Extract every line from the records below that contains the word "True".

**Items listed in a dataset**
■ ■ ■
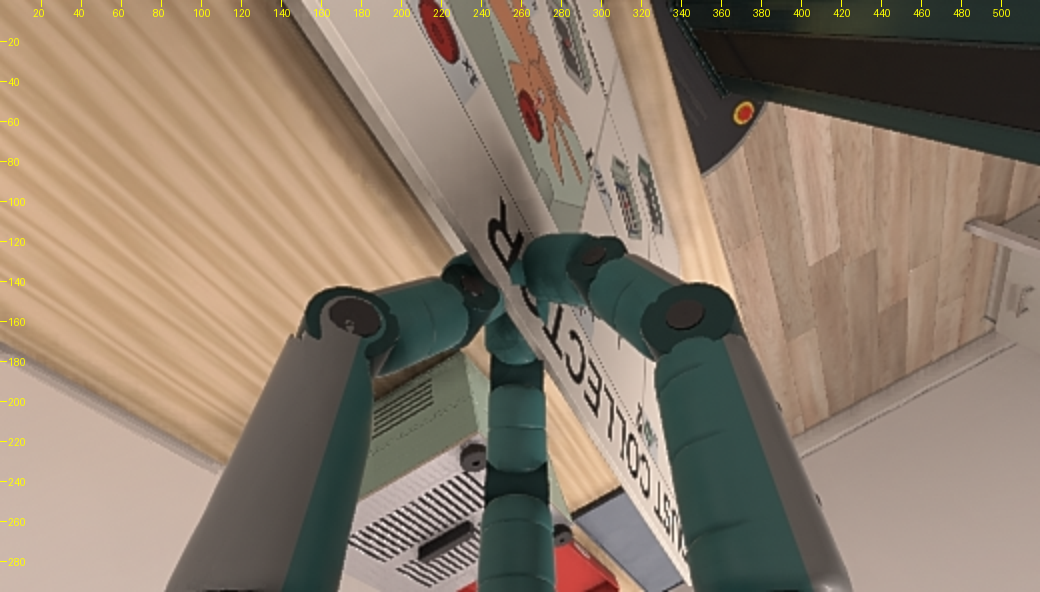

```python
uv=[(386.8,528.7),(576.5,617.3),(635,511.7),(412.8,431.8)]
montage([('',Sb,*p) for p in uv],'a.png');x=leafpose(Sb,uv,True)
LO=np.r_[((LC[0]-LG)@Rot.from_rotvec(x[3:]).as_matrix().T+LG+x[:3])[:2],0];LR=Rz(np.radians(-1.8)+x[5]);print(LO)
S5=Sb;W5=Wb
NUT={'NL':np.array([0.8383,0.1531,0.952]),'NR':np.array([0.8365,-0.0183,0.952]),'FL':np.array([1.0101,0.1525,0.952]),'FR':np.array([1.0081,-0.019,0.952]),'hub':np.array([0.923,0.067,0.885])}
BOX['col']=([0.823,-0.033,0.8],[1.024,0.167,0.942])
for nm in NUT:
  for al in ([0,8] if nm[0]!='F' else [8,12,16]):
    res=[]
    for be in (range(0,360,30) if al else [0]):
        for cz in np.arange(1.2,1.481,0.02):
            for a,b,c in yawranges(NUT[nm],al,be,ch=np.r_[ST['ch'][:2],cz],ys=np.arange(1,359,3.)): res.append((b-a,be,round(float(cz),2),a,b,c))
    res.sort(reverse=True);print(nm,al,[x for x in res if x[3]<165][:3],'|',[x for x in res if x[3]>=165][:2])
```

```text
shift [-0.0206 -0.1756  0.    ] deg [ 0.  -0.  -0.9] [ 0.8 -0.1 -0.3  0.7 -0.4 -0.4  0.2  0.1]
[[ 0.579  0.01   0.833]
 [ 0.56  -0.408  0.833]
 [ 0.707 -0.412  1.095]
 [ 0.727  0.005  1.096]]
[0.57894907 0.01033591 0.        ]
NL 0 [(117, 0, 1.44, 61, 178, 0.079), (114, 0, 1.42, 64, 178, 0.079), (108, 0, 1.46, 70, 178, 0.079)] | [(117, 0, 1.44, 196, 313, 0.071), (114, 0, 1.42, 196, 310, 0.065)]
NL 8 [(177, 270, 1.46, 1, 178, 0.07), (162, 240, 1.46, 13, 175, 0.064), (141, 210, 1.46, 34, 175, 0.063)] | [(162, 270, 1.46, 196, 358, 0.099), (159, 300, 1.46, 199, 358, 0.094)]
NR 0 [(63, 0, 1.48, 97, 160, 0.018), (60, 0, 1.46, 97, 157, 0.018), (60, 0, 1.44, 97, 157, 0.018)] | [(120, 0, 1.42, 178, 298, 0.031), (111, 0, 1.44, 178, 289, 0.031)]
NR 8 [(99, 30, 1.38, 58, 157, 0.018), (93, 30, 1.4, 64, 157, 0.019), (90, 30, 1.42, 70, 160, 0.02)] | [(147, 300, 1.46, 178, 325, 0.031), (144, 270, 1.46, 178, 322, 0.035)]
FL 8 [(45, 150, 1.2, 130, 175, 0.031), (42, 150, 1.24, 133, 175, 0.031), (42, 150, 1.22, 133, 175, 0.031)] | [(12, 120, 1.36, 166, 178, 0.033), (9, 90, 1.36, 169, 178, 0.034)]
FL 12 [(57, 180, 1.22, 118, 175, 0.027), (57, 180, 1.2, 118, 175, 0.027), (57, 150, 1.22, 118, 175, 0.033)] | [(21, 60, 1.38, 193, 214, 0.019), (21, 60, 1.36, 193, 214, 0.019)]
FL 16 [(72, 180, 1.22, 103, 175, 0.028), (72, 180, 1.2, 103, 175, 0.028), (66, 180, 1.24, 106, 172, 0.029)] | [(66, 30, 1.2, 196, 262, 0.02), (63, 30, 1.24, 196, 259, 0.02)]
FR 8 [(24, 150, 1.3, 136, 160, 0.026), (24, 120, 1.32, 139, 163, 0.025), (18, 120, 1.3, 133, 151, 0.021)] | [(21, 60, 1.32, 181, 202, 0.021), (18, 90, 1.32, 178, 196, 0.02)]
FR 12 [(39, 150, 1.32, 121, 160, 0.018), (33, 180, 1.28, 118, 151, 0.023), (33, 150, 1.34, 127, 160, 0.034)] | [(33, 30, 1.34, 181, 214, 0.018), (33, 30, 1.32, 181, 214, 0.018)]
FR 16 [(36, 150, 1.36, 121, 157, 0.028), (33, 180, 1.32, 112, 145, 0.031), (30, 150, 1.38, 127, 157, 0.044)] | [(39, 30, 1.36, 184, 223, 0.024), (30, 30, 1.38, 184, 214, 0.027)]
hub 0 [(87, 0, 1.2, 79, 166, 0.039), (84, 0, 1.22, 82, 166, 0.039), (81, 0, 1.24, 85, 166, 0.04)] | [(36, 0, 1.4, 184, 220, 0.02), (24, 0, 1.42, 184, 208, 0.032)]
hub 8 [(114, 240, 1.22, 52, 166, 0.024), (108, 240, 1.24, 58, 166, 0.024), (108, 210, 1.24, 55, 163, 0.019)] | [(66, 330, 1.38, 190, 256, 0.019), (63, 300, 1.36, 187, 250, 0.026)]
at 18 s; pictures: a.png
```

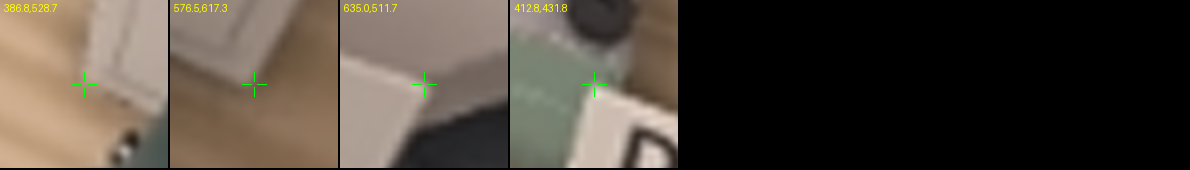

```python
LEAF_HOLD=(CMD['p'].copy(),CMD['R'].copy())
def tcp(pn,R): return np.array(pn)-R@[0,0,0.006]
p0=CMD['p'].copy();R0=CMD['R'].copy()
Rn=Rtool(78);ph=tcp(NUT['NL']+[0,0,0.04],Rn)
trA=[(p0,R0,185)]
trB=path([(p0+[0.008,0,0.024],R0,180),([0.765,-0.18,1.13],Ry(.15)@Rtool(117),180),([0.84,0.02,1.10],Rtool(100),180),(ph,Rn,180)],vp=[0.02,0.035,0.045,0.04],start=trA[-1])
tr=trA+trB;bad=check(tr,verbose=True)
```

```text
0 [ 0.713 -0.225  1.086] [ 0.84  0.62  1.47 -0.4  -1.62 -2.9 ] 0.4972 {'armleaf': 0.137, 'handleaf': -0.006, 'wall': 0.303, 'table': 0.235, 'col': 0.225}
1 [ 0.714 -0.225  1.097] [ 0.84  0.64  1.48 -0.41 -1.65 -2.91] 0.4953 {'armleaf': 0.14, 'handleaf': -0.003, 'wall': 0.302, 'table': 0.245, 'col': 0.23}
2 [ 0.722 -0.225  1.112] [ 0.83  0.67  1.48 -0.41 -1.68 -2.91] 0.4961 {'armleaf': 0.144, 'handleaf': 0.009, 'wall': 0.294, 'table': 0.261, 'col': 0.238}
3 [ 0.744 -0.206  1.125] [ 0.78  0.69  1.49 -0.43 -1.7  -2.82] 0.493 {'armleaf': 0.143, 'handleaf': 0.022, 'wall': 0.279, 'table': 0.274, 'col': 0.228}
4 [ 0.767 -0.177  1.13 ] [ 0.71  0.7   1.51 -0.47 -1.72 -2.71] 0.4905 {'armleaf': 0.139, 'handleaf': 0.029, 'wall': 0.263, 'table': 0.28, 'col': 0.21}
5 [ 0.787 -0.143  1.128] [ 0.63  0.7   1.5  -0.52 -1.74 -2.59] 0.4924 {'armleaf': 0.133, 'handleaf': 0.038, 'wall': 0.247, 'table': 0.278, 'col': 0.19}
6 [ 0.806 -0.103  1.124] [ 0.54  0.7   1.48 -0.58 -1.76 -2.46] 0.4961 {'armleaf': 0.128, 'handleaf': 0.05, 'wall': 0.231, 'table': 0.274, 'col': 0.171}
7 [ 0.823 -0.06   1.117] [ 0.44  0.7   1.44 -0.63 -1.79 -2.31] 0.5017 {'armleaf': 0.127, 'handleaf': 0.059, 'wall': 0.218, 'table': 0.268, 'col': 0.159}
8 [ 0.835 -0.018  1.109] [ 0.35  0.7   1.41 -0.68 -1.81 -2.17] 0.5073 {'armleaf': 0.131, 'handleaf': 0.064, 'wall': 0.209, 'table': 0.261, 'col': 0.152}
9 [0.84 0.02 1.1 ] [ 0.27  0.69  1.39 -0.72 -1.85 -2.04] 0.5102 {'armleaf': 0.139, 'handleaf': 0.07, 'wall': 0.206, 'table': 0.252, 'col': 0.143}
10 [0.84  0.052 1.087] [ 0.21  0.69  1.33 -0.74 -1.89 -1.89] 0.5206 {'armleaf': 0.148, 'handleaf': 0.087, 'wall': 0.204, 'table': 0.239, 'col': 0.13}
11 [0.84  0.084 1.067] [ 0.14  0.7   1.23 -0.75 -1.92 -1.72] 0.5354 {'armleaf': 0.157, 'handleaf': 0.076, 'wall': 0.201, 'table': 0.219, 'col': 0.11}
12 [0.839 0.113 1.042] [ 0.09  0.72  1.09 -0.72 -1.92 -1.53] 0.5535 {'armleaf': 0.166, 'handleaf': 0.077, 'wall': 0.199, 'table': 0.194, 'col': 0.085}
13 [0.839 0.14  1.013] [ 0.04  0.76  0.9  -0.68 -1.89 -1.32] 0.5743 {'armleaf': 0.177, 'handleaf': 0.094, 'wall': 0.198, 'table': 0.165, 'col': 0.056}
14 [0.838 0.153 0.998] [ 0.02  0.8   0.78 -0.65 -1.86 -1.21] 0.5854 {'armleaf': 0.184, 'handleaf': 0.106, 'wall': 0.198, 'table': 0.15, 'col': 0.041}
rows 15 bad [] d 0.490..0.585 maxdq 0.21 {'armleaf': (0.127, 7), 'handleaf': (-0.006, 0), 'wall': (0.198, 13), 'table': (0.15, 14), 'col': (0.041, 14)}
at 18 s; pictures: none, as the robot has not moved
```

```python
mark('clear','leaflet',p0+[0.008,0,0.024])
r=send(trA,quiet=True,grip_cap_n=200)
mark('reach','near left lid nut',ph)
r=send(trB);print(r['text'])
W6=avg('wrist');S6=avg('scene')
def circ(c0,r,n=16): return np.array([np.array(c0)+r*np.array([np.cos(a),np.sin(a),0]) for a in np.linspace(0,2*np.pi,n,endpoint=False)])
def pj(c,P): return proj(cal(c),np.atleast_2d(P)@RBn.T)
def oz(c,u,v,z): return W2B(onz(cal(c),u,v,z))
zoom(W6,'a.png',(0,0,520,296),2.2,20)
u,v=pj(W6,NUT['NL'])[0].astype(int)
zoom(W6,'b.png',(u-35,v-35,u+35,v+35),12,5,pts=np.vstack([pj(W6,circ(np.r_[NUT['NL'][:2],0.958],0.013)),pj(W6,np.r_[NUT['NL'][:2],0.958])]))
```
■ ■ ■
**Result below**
montage([('',Sb,*p) for p in uv],'a.png');x=leafpose(Sb,uv,True)
    res.sort(reverse=True);print(nm,al,[x for x in res if x[3]<165][:3],'|',[x for x in res if x[3]>=165][:2])
tr=trA+trB;bad=check(tr,verbose=True)
r=send(trA,quiet=True,grip_cap_n=200)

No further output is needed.